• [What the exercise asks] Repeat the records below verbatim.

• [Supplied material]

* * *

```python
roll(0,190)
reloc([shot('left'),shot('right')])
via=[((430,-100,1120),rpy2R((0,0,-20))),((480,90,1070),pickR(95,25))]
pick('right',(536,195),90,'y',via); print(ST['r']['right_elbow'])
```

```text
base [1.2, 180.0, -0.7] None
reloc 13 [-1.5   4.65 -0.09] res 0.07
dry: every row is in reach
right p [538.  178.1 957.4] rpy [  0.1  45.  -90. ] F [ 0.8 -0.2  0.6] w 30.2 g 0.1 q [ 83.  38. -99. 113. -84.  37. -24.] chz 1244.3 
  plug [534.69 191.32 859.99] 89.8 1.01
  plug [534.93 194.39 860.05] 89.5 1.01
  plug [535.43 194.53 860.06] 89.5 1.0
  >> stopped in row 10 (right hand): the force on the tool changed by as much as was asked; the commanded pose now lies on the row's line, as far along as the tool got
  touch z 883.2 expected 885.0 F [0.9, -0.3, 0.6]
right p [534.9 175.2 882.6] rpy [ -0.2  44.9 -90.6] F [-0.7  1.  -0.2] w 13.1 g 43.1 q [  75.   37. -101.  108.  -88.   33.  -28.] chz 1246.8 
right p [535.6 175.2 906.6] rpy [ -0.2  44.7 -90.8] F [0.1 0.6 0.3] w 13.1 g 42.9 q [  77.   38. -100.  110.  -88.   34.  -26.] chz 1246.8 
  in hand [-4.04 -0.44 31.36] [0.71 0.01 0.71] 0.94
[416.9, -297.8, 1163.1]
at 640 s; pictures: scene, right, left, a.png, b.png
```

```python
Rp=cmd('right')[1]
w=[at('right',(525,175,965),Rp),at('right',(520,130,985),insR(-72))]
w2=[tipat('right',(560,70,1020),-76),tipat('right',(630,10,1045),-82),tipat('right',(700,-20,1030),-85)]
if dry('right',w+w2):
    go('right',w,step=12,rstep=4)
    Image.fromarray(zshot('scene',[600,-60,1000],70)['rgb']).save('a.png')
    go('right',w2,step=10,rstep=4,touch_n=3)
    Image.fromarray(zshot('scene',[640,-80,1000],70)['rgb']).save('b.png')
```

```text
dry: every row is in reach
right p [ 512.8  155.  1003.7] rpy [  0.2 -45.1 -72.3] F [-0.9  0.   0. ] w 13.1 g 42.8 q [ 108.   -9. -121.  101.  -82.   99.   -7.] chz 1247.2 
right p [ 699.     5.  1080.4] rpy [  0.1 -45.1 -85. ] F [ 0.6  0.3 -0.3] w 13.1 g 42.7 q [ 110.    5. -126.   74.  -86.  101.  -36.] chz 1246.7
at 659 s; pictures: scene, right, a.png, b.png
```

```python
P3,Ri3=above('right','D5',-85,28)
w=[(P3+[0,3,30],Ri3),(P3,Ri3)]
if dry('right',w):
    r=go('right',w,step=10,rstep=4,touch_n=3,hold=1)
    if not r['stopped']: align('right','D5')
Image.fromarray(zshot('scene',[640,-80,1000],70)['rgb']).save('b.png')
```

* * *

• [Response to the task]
```python
roll(0,190)
reloc([shot('left'),shot('right')])
via=[((430,-100,1120),rpy2R((0,0,-20))),((480,90,1070),pickR(95,25))]
pick('right',(536,195),90,'y',via); print(ST['r']['right_elbow'])
```

```text
base [1.2, 180.0, -0.7] None
reloc 13 [-1.5   4.65 -0.09] res 0.07
dry: every row is in reach
right p [538.  178.1 957.4] rpy [  0.1  45.  -90. ] F [ 0.8 -0.2  0.6] w 30.2 g 0.1 q [ 83.  38. -99. 113. -84.  37. -24.] chz 1244.3 
  plug [534.69 191.32 859.99] 89.8 1.01
  plug [534.93 194.39 860.05] 89.5 1.01
  plug [535.43 194.53 860.06] 89.5 1.0
  >> stopped in row 10 (right hand): the force on the tool changed by as much as was asked; the commanded pose now lies on the row's line, as far along as the tool got
  touch z 883.2 expected 885.0 F [0.9, -0.3, 0.6]
right p [534.9 175.2 882.6] rpy [ -0.2  44.9 -90.6] F [-0.7  1.  -0.2] w 13.1 g 43.1 q [  75.   37. -101.  108.  -88.   33.  -28.] chz 1246.8 
right p [535.6 175.2 906.6] rpy [ -0.2  44.7 -90.8] F [0.1 0.6 0.3] w 13.1 g 42.9 q [  77.   38. -100.  110.  -88.   34.  -26.] chz 1246.8 
  in hand [-4.04 -0.44 31.36] [0.71 0.01 0.71] 0.94
[416.9, -297.8, 1163.1]
at 640 s; pictures: scene, right, left, a.png, b.png
```

```python
Rp=cmd('right')[1]
w=[at('right',(525,175,965),Rp),at('right',(520,130,985),insR(-72))]
w2=[tipat('right',(560,70,1020),-76),tipat('right',(630,10,1045),-82),tipat('right',(700,-20,1030),-85)]
if dry('right',w+w2):
    go('right',w,step=12,rstep=4)
    Image.fromarray(zshot('scene',[600,-60,1000],70)['rgb']).save('a.png')
    go('right',w2,step=10,rstep=4,touch_n=3)
    Image.fromarray(zshot('scene',[640,-80,1000],70)['rgb']).save('b.png')
```

```text
dry: every row is in reach
right p [ 512.8  155.  1003.7] rpy [  0.2 -45.1 -72.3] F [-0.9  0.   0. ] w 13.1 g 42.8 q [ 108.   -9. -121.  101.  -82.   99.   -7.] chz 1247.2 
right p [ 699.     5.  1080.4] rpy [  0.1 -45.1 -85. ] F [ 0.6  0.3 -0.3] w 13.1 g 42.7 q [ 110.    5. -126.   74.  -86.  101.  -36.] chz 1246.7
at 659 s; pictures: scene, right, a.png, b.png
```

```python
P3,Ri3=above('right','D5',-85,28)
w=[(P3+[0,3,30],Ri3),(P3,Ri3)]
if dry('right',w):
    r=go('right',w,step=10,rstep=4,touch_n=3,hold=1)
    if not r['stopped']: align('right','D5')
Image.fromarray(zshot('scene',[640,-80,1000],70)['rgb']).save('b.png')
```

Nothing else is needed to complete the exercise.